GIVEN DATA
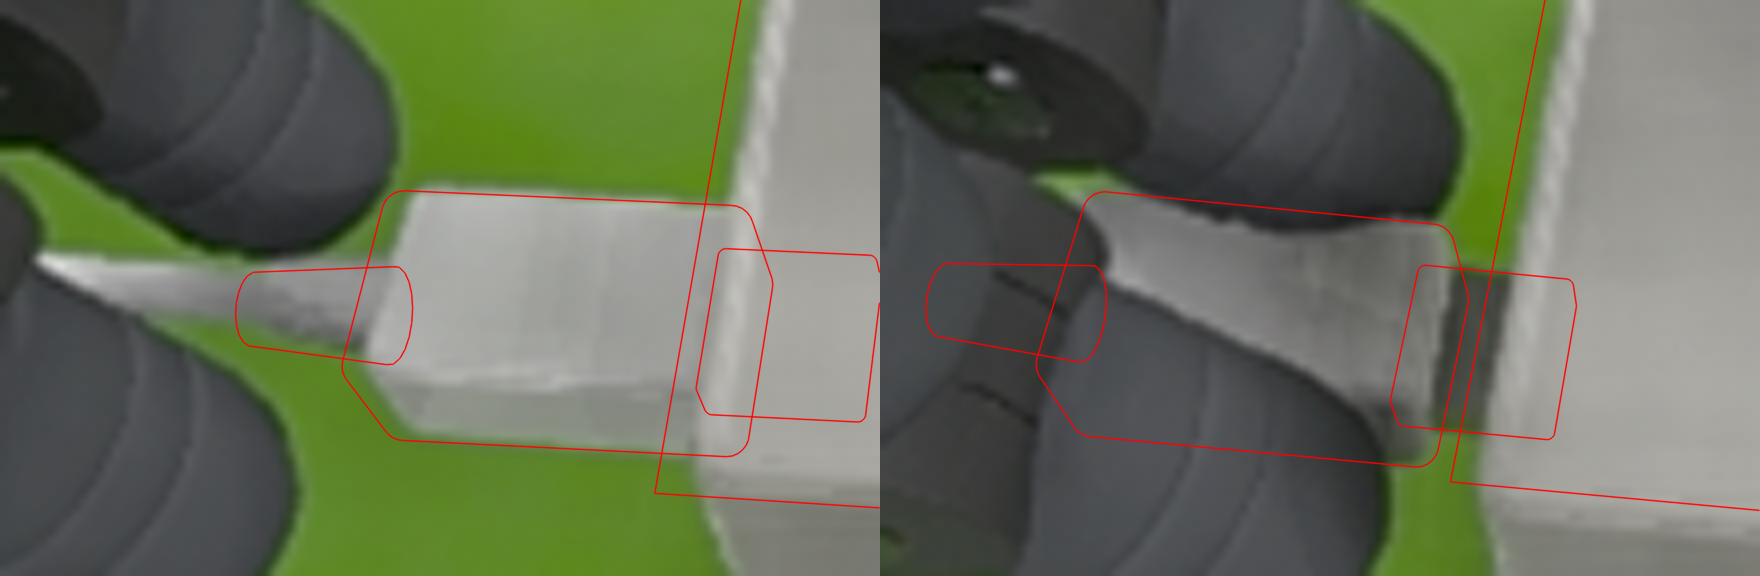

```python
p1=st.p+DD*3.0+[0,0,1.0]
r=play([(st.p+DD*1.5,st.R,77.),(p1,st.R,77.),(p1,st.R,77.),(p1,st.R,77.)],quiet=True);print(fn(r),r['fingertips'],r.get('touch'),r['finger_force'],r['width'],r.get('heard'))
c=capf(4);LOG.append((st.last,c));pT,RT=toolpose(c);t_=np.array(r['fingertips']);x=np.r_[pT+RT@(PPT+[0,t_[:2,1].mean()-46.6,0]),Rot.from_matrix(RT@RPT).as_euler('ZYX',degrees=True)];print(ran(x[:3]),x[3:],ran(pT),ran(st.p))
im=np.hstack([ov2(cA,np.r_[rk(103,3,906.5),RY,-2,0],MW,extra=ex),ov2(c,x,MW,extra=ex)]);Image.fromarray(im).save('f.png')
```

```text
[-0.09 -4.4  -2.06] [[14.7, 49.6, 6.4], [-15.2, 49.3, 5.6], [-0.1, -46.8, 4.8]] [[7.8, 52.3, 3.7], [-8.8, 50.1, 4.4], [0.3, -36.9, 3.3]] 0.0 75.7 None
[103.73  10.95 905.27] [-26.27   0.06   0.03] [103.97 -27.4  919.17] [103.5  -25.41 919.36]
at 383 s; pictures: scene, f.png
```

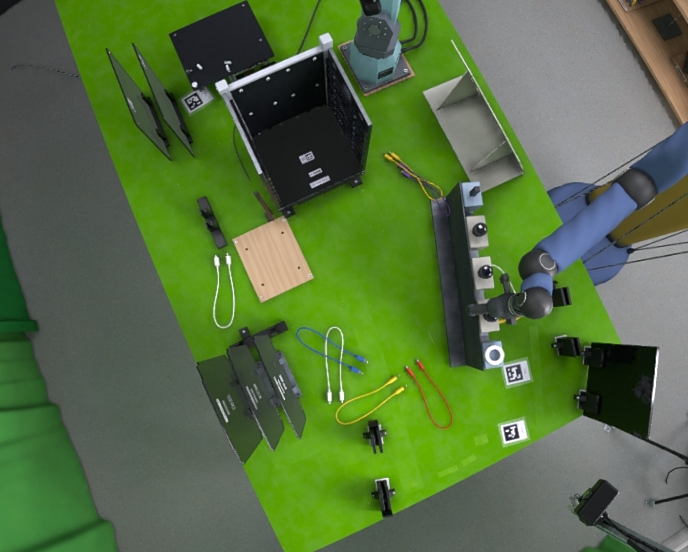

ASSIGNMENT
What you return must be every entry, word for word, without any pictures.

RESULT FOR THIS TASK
```python
p1=st.p+DD*3.0+[0,0,1.0]
r=play([(st.p+DD*1.5,st.R,77.),(p1,st.R,77.),(p1,st.R,77.),(p1,st.R,77.)],quiet=True);print(fn(r),r['fingertips'],r.get('touch'),r['finger_force'],r['width'],r.get('heard'))
c=capf(4);LOG.append((st.last,c));pT,RT=toolpose(c);t_=np.array(r['fingertips']);x=np.r_[pT+RT@(PPT+[0,t_[:2,1].mean()-46.6,0]),Rot.from_matrix(RT@RPT).as_euler('ZYX',degrees=True)];print(ran(x[:3]),x[3:],ran(pT),ran(st.p))
im=np.hstack([ov2(cA,np.r_[rk(103,3,906.5),RY,-2,0],MW,extra=ex),ov2(c,x,MW,extra=ex)]);Image.fromarray(im).save('f.png')
```

```text
[-0.09 -4.4  -2.06] [[14.7, 49.6, 6.4], [-15.2, 49.3, 5.6], [-0.1, -46.8, 4.8]] [[7.8, 52.3, 3.7], [-8.8, 50.1, 4.4], [0.3, -36.9, 3.3]] 0.0 75.7 None
[103.73  10.95 905.27] [-26.27   0.06   0.03] [103.97 -27.4  919.17] [103.5  -25.41 919.36]
at 383 s; pictures: scene, f.png
```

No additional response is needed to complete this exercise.